Inverted totalitarianism is a term coined by political philosopher Sheldon Wolin in 2003 to describe the emerging form of government of the United States. Wolin analysed the United States as increasingly turning into a managed democracy (a concept which has similarities to illiberal democracy). Wolin uses the term "inverted totalitarianism" to draw attention the totalitarian aspects of the United States governmental system while emphasizing differences between it and proper totalitarian regimes such as Nazi Germany and the Stalinist Soviet Union.[1]

In Days of Destruction, Days of Revolt by Chris Hedges and Joe Sacco, inverted totalitarianism is described as a system where corporations have corrupted and subverted democracy and where economics trumps politics.[2][3][4][5] In inverted totalitarianism, every natural resource and every living being is commodified and exploited to collapse as the citizenry is lulled and manipulated into surrendering their liberties and their participation in government through excess consumerism and sensationalism.[6][7]

Inverted totalitarianism and managed democracy

Wolin argues that the United States has increasingly adopted totalitarian tendencies as a result of transformations undergone during the military mobilization required to fight the Axis powers in the 1940s, and the subsequent campaign to contain the Soviet Union during the Cold War, and more recently, after 9/11, the war on terror campaign.[8][2]

Wolin describes this development toward inverted totalitarism in terms of two conflicting political imaginaries: The constitutional imaginary and the power imaginary.
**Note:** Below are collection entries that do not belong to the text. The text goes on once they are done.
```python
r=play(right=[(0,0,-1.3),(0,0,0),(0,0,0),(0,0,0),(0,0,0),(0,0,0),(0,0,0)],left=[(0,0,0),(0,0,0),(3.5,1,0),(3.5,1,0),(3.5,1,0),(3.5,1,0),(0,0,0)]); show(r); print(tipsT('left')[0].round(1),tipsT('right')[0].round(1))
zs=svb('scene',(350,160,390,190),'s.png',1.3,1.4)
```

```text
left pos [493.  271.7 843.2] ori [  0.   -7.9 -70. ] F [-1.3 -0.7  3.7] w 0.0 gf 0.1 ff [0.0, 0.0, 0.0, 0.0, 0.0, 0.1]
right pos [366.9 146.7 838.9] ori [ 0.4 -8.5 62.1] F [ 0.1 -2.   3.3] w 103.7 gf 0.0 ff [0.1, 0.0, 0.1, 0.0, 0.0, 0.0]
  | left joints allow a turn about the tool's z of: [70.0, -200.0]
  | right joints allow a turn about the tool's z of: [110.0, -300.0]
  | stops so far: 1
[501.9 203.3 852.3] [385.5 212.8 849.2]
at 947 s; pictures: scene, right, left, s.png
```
Wolin draws attention to imaginaries because he does not just focus on what the citizens are, but what they are becoming, their tendencies, as well. He enhances this as follows:

A political imaginary involves going beyond and challeging current capabilities, inhibitions, and constraints regarding power and its proper limits and improper uses. It envisions an organization of resources, ideal as well as material, in which a potential attributed to them becomes a challenge to realize it. [9]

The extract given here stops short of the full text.